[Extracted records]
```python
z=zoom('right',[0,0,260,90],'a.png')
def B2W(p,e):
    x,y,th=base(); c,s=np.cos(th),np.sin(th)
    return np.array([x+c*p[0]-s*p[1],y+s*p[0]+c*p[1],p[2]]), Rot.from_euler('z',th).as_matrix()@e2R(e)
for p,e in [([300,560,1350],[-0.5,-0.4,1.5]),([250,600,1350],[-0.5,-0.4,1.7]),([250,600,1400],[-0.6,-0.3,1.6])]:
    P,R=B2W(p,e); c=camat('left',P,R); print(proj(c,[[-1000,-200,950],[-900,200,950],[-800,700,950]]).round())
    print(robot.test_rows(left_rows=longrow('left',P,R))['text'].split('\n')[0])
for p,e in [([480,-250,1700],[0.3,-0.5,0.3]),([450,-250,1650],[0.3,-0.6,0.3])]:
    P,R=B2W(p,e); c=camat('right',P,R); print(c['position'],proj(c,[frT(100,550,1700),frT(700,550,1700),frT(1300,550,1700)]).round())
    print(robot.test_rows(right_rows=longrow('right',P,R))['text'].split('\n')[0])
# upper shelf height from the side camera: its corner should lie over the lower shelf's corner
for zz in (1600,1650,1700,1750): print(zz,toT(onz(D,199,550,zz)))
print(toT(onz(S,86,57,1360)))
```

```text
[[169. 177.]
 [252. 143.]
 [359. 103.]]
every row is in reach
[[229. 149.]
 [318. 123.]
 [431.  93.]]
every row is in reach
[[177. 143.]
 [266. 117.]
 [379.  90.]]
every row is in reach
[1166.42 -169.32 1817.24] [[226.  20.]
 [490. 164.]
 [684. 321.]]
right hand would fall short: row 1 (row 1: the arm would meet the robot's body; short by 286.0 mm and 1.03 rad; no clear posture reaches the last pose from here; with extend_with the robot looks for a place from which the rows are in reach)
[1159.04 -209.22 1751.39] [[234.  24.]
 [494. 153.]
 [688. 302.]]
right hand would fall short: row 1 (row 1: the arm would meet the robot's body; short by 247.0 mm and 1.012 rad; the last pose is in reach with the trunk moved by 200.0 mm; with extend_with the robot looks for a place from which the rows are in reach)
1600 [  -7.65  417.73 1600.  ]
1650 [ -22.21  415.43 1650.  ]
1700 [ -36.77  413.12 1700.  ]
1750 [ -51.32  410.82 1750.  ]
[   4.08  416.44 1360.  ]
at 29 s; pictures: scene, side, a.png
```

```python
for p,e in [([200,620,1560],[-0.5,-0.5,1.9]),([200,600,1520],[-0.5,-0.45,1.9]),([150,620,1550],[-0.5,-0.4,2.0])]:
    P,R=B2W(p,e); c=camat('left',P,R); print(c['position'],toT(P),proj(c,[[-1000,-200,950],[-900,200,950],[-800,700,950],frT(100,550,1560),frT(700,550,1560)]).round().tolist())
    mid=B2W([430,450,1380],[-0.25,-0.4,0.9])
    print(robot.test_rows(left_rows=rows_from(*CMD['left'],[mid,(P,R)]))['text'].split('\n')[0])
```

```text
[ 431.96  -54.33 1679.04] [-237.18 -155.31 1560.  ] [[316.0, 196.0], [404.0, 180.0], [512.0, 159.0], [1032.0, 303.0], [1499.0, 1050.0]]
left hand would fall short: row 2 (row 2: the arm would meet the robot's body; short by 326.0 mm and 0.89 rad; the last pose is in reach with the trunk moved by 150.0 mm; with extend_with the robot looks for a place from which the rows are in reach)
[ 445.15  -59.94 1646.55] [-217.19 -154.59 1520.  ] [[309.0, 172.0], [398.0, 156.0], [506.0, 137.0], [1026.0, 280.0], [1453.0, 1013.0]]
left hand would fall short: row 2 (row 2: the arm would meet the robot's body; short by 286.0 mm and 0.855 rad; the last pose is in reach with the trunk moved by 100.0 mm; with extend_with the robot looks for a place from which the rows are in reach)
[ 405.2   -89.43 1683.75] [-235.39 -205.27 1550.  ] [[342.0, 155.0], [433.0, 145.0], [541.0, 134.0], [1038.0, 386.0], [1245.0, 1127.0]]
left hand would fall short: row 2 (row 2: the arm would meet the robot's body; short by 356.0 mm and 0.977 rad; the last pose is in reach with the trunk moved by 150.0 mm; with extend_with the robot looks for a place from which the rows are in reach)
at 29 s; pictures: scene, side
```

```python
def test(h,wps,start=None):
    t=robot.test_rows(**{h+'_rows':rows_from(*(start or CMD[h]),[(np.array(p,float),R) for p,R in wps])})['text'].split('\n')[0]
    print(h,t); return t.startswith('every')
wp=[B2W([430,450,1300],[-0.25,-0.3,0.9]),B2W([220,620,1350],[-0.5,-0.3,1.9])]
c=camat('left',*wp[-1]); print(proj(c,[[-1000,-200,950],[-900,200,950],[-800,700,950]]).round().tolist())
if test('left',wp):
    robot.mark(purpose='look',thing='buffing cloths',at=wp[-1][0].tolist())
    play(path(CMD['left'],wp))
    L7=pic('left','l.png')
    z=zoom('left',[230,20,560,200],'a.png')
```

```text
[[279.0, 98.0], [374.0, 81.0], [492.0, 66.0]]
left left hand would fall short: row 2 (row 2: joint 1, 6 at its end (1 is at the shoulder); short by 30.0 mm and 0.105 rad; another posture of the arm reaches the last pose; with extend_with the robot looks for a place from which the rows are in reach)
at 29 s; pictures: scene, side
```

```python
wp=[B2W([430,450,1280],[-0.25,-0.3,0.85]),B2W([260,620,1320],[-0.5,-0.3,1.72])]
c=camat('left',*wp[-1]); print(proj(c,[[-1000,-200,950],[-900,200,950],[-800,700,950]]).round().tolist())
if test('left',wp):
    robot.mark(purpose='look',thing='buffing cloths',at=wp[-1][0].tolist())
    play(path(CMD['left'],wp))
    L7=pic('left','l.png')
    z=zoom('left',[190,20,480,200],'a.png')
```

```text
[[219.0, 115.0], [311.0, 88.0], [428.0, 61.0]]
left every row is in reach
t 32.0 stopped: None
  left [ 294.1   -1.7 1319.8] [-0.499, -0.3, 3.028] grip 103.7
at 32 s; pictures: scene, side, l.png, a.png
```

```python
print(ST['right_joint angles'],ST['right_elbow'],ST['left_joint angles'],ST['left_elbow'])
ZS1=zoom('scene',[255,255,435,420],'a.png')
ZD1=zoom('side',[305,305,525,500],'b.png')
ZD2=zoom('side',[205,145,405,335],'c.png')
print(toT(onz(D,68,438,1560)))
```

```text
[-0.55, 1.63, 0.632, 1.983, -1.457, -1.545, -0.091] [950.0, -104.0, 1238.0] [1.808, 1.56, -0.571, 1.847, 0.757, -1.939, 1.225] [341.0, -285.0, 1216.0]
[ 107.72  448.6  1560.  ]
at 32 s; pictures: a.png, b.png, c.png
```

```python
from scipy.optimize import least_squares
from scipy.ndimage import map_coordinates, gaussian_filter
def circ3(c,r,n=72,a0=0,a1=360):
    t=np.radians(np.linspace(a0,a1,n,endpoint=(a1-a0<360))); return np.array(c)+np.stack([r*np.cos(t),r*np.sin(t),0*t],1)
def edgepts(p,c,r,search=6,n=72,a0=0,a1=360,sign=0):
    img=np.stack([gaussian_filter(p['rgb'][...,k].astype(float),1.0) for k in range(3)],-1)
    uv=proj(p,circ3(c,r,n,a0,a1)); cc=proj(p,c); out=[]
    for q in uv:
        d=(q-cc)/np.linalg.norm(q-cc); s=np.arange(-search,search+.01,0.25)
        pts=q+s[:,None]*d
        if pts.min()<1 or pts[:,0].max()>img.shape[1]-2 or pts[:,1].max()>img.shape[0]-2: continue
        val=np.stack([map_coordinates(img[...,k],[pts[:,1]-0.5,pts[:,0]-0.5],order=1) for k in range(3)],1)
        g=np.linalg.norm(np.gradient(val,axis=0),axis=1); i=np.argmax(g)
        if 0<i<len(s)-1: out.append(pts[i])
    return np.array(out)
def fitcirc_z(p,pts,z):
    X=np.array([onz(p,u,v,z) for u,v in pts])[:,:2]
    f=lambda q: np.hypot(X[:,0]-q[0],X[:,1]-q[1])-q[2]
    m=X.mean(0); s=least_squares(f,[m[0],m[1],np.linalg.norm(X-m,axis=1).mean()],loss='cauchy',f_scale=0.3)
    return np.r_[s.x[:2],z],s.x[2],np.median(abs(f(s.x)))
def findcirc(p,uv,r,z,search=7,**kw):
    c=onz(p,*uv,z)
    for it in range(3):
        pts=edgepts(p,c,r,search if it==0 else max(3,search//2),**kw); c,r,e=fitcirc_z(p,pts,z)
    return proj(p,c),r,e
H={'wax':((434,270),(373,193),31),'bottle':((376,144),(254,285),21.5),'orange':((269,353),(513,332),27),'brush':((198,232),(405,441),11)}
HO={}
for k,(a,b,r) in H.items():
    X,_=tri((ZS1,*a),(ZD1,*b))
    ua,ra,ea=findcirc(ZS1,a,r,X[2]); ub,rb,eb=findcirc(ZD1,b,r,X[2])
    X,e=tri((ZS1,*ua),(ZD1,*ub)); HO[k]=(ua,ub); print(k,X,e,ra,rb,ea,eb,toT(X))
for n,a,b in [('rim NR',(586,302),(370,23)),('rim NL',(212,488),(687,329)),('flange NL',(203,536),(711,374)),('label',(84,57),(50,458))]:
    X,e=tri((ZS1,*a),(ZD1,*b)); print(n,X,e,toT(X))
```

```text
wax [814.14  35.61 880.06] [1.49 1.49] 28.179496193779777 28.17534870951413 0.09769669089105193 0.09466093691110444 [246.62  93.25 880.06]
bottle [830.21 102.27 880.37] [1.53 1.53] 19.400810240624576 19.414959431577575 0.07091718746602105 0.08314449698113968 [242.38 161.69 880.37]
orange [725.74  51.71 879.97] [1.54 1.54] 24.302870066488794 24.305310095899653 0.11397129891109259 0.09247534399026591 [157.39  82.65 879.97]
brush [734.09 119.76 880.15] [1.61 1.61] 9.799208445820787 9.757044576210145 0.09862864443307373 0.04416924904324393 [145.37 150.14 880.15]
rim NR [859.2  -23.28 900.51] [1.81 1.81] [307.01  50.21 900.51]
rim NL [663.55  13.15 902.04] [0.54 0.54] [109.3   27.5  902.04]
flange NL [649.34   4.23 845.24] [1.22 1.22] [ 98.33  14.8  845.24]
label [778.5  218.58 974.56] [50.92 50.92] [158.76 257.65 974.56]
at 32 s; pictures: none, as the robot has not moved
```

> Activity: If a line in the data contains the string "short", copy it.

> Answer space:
right hand would fall short: row 1 (row 1: the arm would meet the robot's body; short by 286.0 mm and 1.03 rad; no clear posture reaches the last pose from here; with extend_with the robot looks for a place from which the rows are in reach)
right hand would fall short: row 1 (row 1: the arm would meet the robot's body; short by 247.0 mm and 1.012 rad; the last pose is in reach with the trunk moved by 200.0 mm; with extend_with the robot looks for a place from which the rows are in reach)
left hand would fall short: row 2 (row 2: the arm would meet the robot's body; short by 326.0 mm and 0.89 rad; the last pose is in reach with the trunk moved by 150.0 mm; with extend_with the robot looks for a place from which the rows are in reach)
left hand would fall short: row 2 (row 2: the arm would meet the robot's body; short by 286.0 mm and 0.855 rad; the last pose is in reach with the trunk moved by 100.0 mm; with extend_with the robot looks for a place from which the rows are in reach)
left hand would fall short: row 2 (row 2: the arm would meet the robot's body; short by 356.0 mm and 0.977 rad; the last pose is in reach with the trunk moved by 150.0 mm; with extend_with the robot looks for a place from which the rows are in reach)
left left hand would fall short: row 2 (row 2: joint 1, 6 at its end (1 is at the shoulder); short by 30.0 mm and 0.105 rad; another posture of the arm reaches the last pose; with extend_with the robot looks for a place from which the rows are in reach)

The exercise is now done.